His shooting for points is a little bit off but what he should be looking for is the opportunities to score goals. Himself and Redmond make a fairly exciting attacking midfield together and the power Chin has driving past men, he’s going to have chances to score goals, like the one Redmond scored last Saturday evening. Defences hate those runs as they are so hard to track.
Conor McDonald at full forward is a big addition for Wexford. He has almost everything. Best is he is only 18 and mad for road. He has time to get the one thing he lacks which is an extra half yard of pace. They used to say years ago you can’t coach pace. Of course you can.
If somebody who knows what they are doing works with him in the techniques of speed and acceleration, he is going to be an even better player in years to come. Unplayable.
Meanwhile, for me, Liam Óg McGovern has been one of the sights of the summer.
I love watching a forward who wants to take the defender on every time. Liam Óg does that but he adds in these surprising little touches of pure class. It’s worth winding the tape back a few times to see how confidently he let the ball run through his legs to set up Wexford’s eighth point.
I don’t understand the policy of letting Paul Morris take all the closer-in frees and turning to young Jack Guiney from distance. It’s hard on Guiney.

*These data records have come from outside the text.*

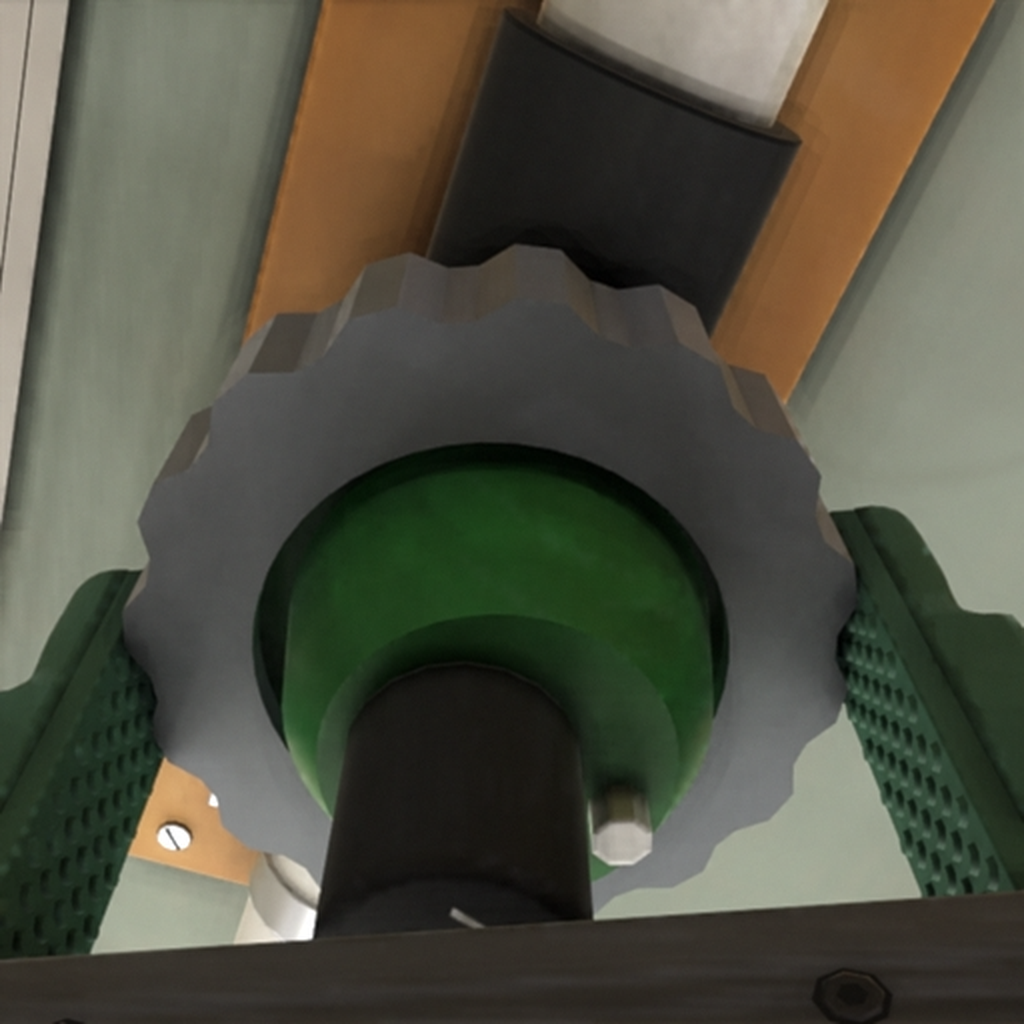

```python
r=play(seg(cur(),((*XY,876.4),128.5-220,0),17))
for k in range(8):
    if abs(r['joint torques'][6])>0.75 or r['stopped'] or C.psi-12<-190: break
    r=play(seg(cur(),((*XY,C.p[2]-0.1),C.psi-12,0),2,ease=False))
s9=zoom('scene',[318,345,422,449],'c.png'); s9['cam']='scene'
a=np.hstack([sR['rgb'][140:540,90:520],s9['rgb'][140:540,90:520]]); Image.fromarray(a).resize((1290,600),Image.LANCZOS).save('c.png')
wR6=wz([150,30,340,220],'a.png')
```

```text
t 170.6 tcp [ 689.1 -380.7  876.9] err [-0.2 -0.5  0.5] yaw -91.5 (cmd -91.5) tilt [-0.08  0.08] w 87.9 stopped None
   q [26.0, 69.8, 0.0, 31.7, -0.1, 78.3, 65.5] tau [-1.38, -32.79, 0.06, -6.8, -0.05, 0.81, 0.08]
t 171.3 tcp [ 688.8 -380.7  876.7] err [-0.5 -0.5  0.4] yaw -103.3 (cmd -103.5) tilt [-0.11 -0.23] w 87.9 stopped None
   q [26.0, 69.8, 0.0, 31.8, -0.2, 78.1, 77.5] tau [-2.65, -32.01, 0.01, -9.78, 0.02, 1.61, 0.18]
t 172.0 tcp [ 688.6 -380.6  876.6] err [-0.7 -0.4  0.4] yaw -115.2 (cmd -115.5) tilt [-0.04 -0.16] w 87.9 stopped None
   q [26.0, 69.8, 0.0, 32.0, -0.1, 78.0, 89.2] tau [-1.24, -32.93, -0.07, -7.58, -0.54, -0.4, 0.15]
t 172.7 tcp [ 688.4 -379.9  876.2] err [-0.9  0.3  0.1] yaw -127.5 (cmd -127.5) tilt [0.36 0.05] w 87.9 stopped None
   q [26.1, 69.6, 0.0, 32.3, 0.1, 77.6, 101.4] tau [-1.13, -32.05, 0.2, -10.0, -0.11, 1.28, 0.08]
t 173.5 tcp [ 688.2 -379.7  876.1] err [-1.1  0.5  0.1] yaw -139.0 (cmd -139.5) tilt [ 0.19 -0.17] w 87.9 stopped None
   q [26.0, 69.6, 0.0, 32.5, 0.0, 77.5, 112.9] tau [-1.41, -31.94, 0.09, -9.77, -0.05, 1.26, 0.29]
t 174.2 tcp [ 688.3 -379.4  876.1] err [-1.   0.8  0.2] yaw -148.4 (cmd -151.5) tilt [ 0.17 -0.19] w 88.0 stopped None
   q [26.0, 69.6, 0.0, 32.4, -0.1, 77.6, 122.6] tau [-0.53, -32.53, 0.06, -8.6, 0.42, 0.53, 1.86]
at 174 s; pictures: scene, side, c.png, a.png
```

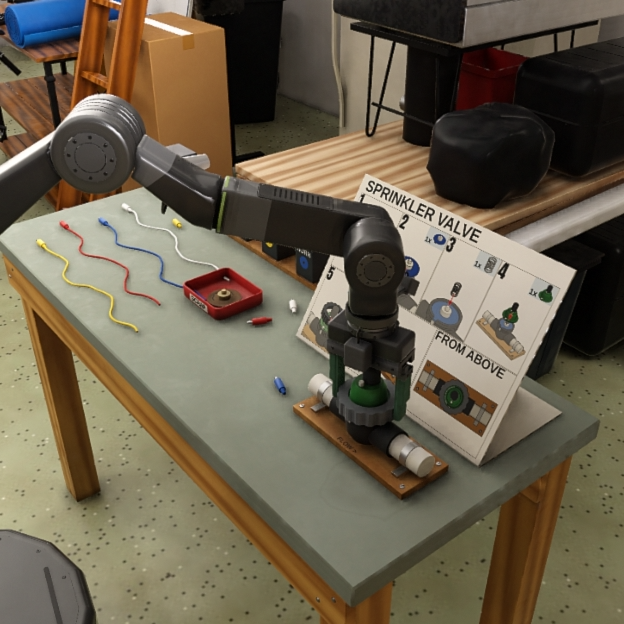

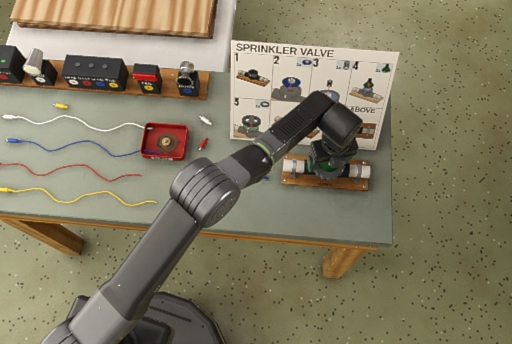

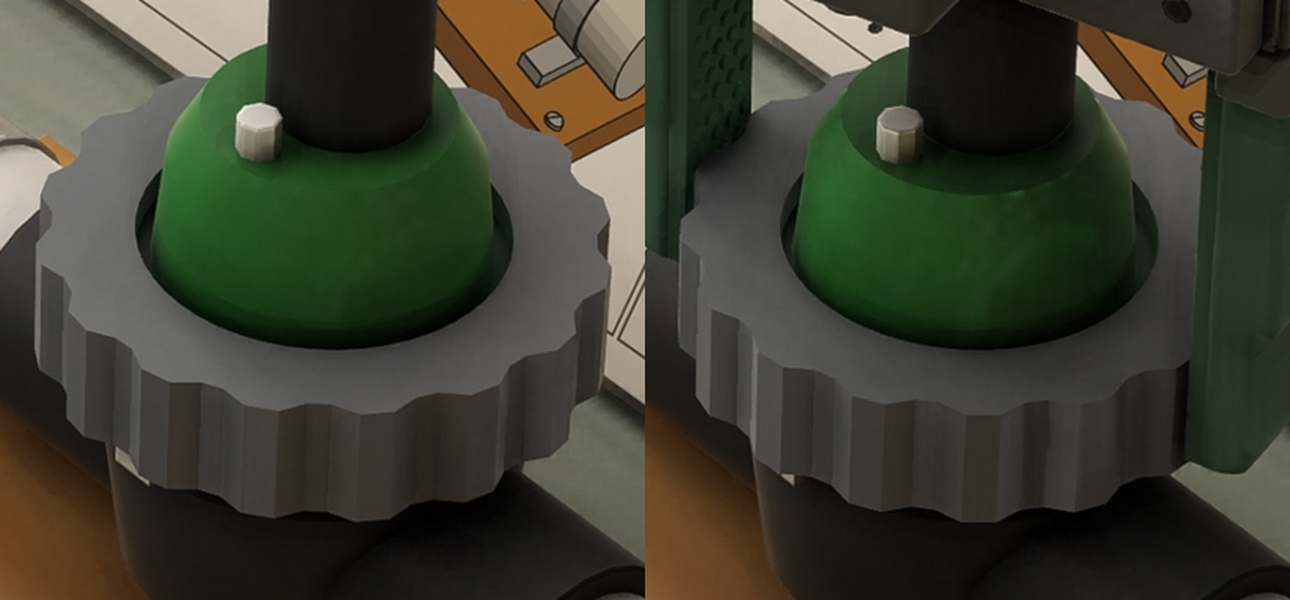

On Saturday he didn’t get a free for 20 minutes or more. Then he missed it.
And had to think about that until the next one. Wexford only got three points from frees on Saturday. Letting Guiney take all the more missable ones is playing with his confidence a bit. Tough gig.

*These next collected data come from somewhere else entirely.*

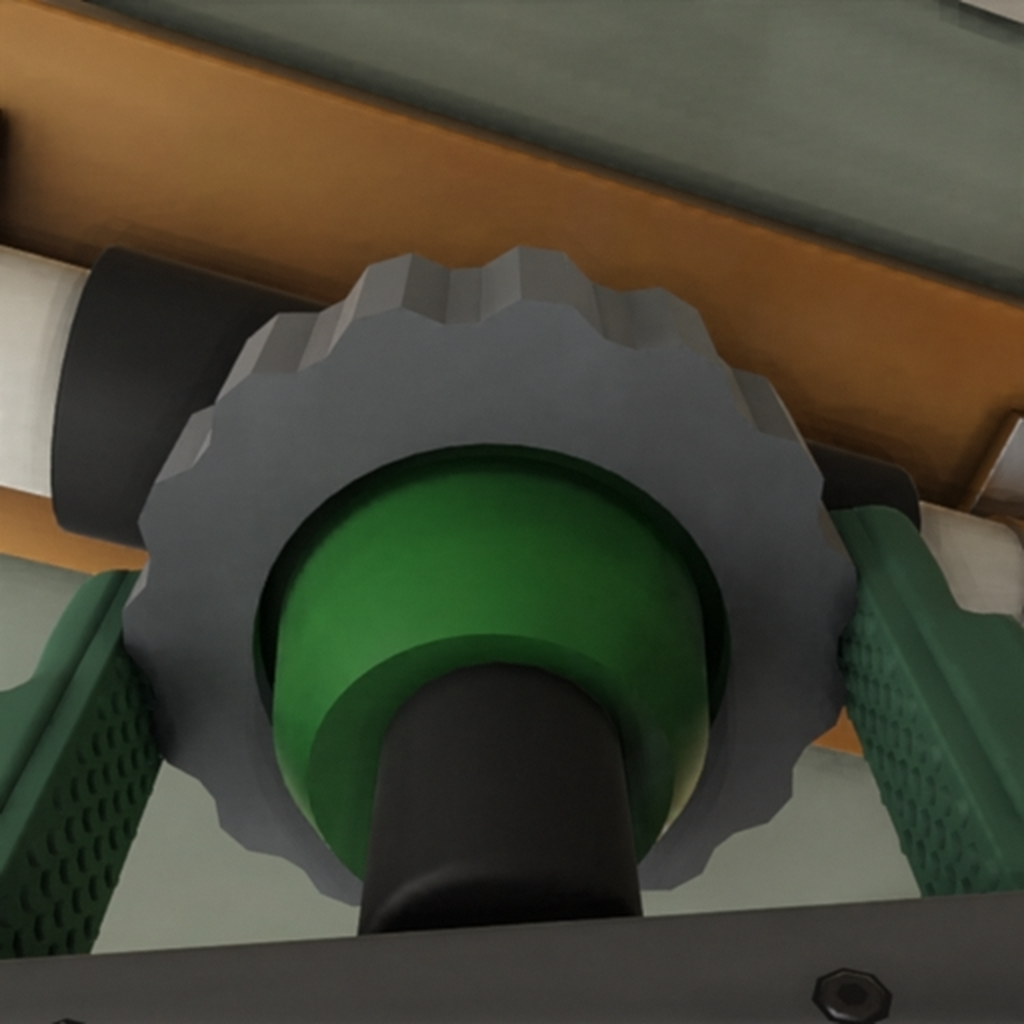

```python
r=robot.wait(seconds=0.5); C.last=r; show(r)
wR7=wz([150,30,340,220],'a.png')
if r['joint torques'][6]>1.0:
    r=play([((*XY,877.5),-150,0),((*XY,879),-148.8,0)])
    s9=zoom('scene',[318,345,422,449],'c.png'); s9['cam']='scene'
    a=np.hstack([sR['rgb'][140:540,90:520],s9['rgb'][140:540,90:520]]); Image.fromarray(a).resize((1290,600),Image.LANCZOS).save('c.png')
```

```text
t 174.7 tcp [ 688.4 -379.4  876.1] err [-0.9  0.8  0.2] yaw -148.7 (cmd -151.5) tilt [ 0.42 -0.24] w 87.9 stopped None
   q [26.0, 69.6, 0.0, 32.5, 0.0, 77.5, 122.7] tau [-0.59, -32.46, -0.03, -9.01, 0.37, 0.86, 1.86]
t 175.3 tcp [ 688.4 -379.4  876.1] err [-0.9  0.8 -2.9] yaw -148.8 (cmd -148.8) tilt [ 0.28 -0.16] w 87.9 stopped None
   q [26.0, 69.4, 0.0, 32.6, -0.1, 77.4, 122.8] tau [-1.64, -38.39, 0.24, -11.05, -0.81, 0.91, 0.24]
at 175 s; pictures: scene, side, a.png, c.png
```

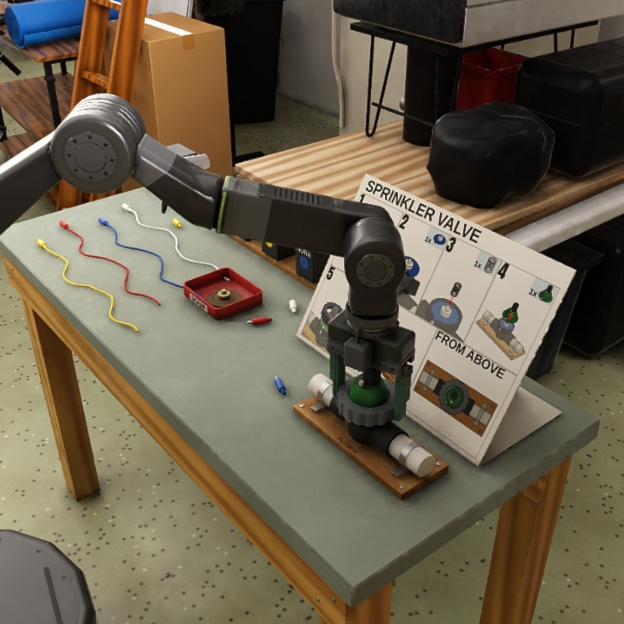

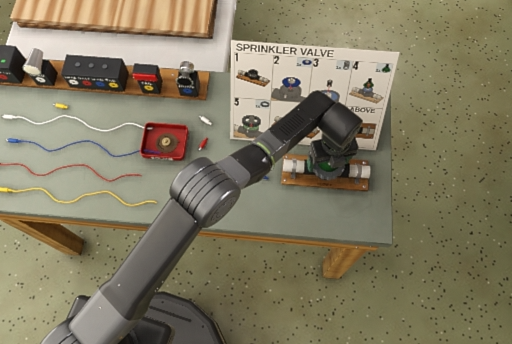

Whatever happens on Sunday, Wexford know two things for sure. One: they have had a great summer between their seniors and U21s. Two. They must forget the notion that they have had a good summer. They have to remember how sick and gutted they felt last year when they lost to Clare in extra-time in the qualifiers, when Antrim beat them in the U21 semi-final.

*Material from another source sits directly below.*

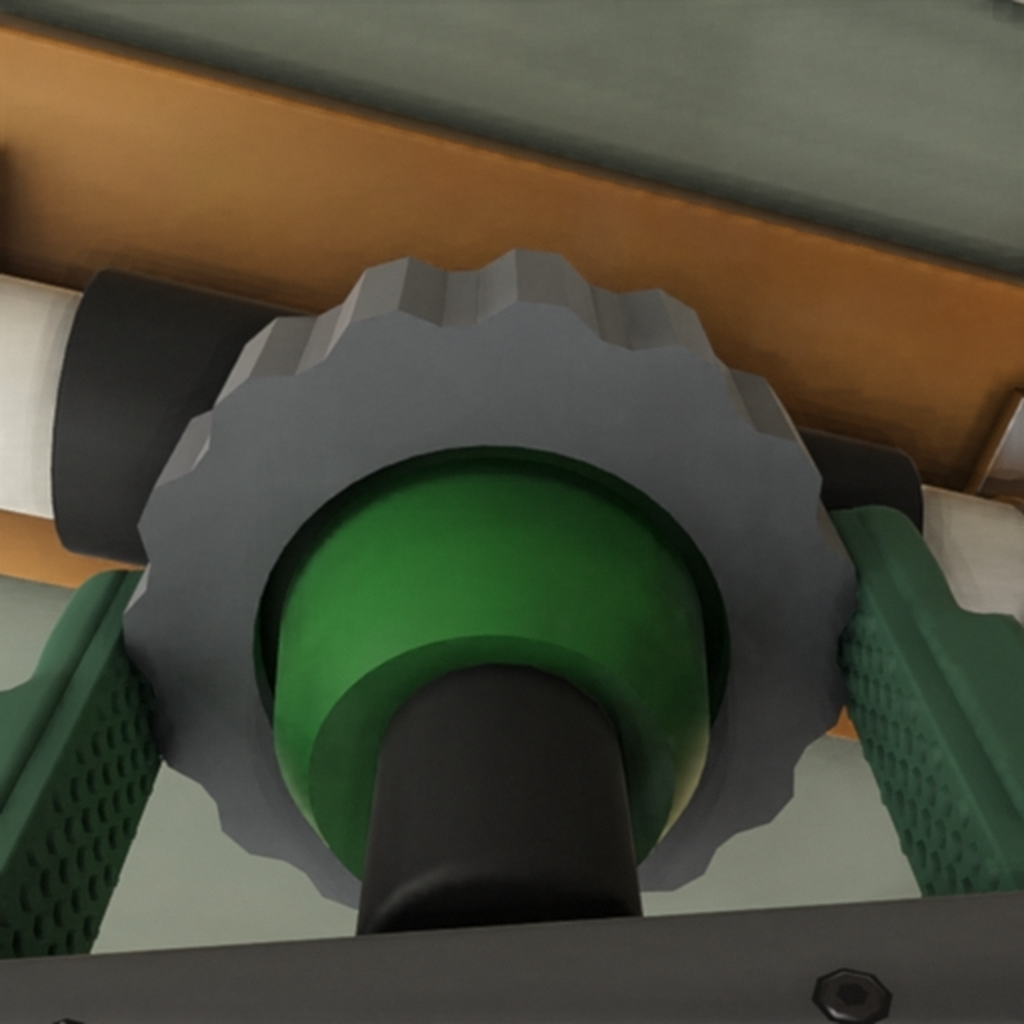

They’ve been playing every weekend for a month. Their enemy is their own heads, the danger is getting to a point where they say, ‘well nobody can complain if we lose this one’ and then give themselves permission to lose.
The highs they have had have been unreal. When they tire, they have to remember the darkness and fight it.
On Sunday, they are playing a Limerick team who have that problem. The pattern of their Munster final loss against Cork this year matches the All-Ireland semi-final loss they had to Clare last year. Didn’t play 70 minutes to the best of their ability either day. Had early chances which they missed and then gave the momentum away. And when the other team got on top, Limerick left the game mentally. They’ll have come away both days knowing they could have done better.
Those are the questions Limerick want to answer about themselves on Sunday.
Coming out of Nowlan Park last Saturday evening, I was walking towards the car when a couple of kids ran past me in Wexford jerseys, arms raised in celebration. Sticking out of one hand they each had a hurley pointing straight up in the air. The other arm just had a fist clenched at the top of it. The pair of them were just whooping as they ran. That’s all you could think to call it.
Up the road I got stuck at a roundabout in traffic I saw a gang of about 20 kids outside a big shiny McDonalds. Twenty kids with hurleys just banging sliotars around. I wished I’d taken a photo of them. In 50 years’ time I’d be showing it to people. Ah yeah, we all hurled back then too you know. They’d look and they’d ask what was that building with the big letter M.
That was McDonald’s. You should look it up. Really popular for a while.
Then I’d tell them about George and his fingers and his light sabres and swords and I’d remember the two Wexford kids streaking past me out the gap.
The great days are the ones we are living in and it took great men to dream them up...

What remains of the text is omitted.